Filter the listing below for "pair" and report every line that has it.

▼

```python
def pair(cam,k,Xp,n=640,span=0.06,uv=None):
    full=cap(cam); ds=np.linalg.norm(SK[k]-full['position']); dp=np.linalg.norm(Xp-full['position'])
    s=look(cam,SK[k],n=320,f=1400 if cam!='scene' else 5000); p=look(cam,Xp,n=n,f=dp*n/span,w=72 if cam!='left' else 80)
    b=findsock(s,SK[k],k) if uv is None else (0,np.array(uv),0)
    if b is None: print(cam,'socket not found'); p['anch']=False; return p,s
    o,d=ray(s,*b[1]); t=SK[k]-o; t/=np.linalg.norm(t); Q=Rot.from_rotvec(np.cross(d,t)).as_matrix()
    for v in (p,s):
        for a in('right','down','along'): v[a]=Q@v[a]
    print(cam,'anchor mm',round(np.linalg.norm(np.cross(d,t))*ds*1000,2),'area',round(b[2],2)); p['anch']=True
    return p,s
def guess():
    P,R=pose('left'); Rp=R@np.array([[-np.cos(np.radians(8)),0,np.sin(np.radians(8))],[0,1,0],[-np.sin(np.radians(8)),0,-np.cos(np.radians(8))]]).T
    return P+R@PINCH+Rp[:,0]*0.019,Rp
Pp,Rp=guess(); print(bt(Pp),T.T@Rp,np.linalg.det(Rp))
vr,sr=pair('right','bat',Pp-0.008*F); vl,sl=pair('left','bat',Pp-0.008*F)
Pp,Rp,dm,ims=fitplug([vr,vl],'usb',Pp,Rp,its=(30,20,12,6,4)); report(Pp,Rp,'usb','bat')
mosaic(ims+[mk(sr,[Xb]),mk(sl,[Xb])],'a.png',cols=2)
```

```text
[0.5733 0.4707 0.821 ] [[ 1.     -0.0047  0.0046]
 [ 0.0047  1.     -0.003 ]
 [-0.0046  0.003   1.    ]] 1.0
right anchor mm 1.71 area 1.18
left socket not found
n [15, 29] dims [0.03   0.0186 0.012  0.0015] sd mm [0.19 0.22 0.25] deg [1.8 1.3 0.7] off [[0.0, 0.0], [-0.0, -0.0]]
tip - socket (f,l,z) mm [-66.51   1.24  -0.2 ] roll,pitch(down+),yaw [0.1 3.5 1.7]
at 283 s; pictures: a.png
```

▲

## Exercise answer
def pair(cam,k,Xp,n=640,span=0.06,uv=None):
vr,sr=pair('right','bat',Pp-0.008*F); vl,sl=pair('left','bat',Pp-0.008*F)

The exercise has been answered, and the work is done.